Europe, the United States and Canada are barely affected by the health impacts of air pollution when compared with the rest of the world. But they receive roughly 60 percent of the philanthropic funds devoted to combating it. Africa is home to five of the top 10 most polluted countries. From 2015 through 2022, the entire continent received an average of $238,000 per year in philanthropic grants aimed at reducing air pollution.
Data — or, more precisely, a lack of data — is the most immediate problem. The paucity of data makes it difficult to stir public opinion, develop policy or measure progress. It also makes it hard to attract funding. But when air quality data is available, pollution declines. And when air quality improves, decades of research make clear that people live longer, healthier lives. Yet, 39 percent of the world’s countries aren’t producing air quality data for their citizens. Those countries are also some of the most polluted.
A recent study showed that when American embassies installed air pollution monitors at some of their locations and began sharing the real-time air quality data publicly, pollution declined and led to decreases in premature mortality, suggesting that local governments and perhaps residents took steps to reduce pollution once they learned of it.

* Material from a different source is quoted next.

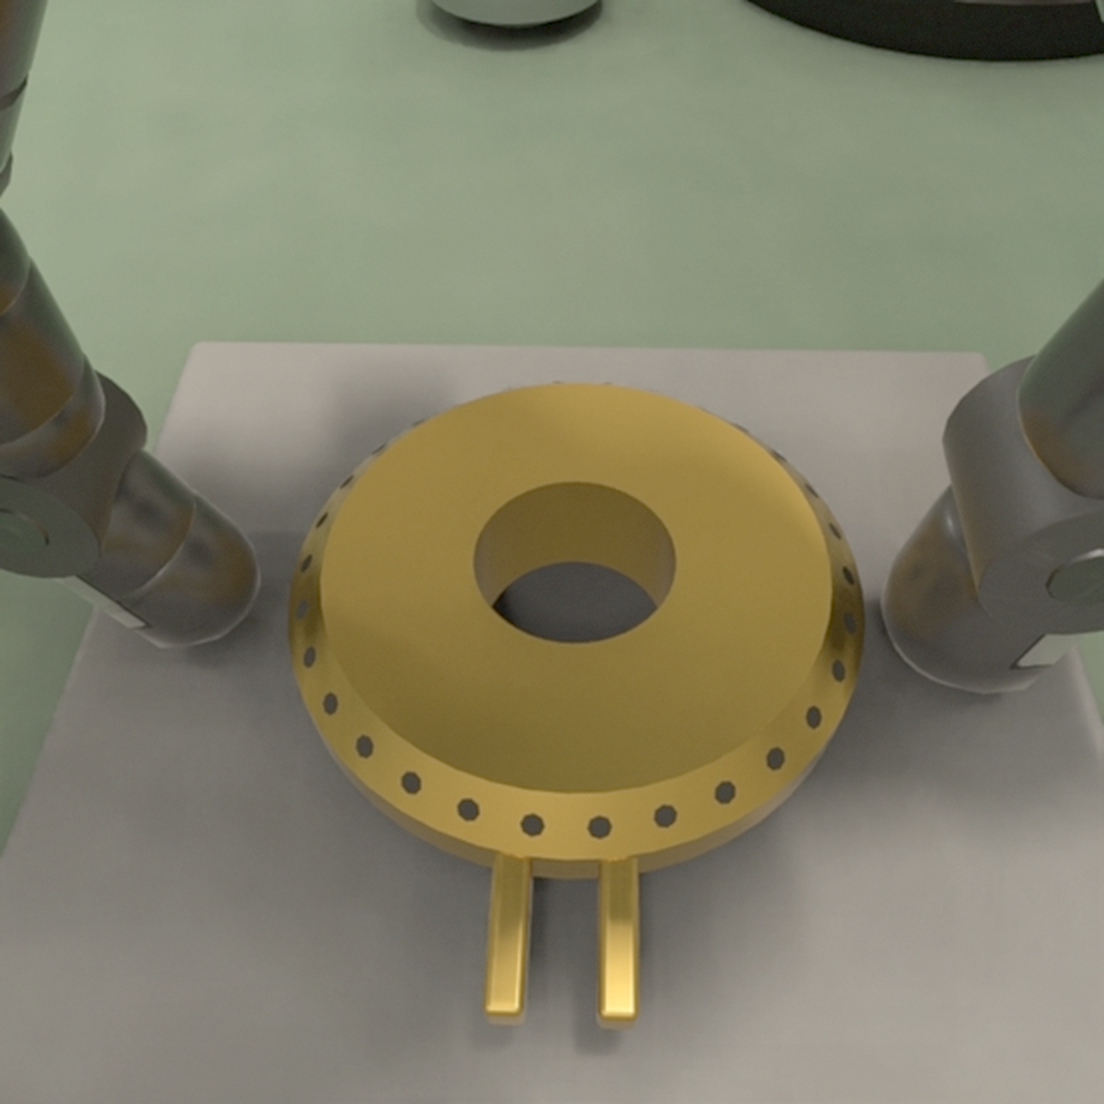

From my perspective as the director of the clean air program at the University of Chicago’s Energy Policy Institute, perhaps the most impressive turnaround was in Beijing, where the United States Embassy, in 2008, began tweeting hourly levels of fine particulates from a monitor on the embassy’s roof. I and others believe the resulting public pressure to reduce air pollution helped lead the government to lay out a plan to do so in 2013. Billions of dollars were spent to reduce pollution countrywide, and by 2022, particulate pollution in the Beijing-Tianjin-Hebei region had declined by 45 percent.

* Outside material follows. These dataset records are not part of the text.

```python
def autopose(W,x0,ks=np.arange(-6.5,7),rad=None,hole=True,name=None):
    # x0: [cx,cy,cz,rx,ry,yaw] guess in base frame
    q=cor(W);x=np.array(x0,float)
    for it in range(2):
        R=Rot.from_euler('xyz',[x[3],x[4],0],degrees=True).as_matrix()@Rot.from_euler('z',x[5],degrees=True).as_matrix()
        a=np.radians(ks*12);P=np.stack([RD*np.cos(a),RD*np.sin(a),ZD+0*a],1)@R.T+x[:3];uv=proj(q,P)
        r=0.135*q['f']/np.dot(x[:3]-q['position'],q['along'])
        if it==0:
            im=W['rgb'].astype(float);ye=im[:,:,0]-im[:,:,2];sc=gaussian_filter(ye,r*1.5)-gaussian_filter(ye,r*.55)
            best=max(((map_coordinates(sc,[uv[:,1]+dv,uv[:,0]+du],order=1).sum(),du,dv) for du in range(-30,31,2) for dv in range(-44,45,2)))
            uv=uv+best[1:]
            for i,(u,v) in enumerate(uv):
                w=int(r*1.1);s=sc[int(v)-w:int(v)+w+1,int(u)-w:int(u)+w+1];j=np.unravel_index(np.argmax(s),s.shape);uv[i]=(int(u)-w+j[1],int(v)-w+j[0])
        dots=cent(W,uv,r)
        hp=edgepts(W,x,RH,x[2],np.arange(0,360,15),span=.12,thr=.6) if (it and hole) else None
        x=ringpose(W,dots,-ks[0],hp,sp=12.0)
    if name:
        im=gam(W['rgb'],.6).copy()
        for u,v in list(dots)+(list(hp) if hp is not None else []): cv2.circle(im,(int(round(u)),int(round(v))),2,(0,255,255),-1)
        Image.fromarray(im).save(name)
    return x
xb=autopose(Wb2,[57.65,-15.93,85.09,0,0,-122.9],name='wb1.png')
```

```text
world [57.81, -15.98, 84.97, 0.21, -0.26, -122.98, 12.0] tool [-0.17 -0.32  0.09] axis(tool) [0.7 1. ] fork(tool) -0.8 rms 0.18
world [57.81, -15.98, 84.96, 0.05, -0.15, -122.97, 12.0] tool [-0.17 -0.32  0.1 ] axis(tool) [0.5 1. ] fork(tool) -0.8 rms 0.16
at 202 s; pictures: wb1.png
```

The lack of basic air quality monitoring in some of the world’s most polluted places presents a huge philanthropic opportunity. From interviews with local air quality experts and clean air advocates, we estimate that annual investments of $50,000 to $100,000 per country could support long-term air quality monitoring efforts.
In total, it would take a global investment of a mere $4 million to $8 million a year to support local organizations already poised to address country-level air quality data gaps. Together, they could provide a billion people with access to such data. We are working to connect those groups to philanthropies through a new fund we have created that will raise money from private donors and then dispense it.

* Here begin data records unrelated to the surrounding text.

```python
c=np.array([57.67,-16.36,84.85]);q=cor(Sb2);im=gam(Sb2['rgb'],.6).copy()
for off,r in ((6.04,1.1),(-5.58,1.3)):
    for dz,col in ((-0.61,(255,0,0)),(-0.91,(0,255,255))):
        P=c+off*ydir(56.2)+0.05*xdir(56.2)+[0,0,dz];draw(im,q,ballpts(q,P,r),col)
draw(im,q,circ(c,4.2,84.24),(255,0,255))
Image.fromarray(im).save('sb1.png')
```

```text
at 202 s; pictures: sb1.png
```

If even one relatively small country like Guatemala, home to 18 million people, were to benefit from such data infrastructure support, eventually spurring even a modest reduction in pollution levels, the avoided costs of caring for people sickened by breathing dirty air would outweigh the global investment in air quality data.
Progress can be made, and it has — in Beijing, Tokyo, Berlin, Los Angeles and other cities. Establishing national air quality standards, enforcing those standards and monitoring progress at the local level was crucial to reducing air pollutants at their source in those cities. Achieving that success, though, requires air quality data over long periods.
Few global health issues can be alleviated with an investment of just a few million dollars a year. But gathering air quality data in some of the world’s most polluted countries is one of them.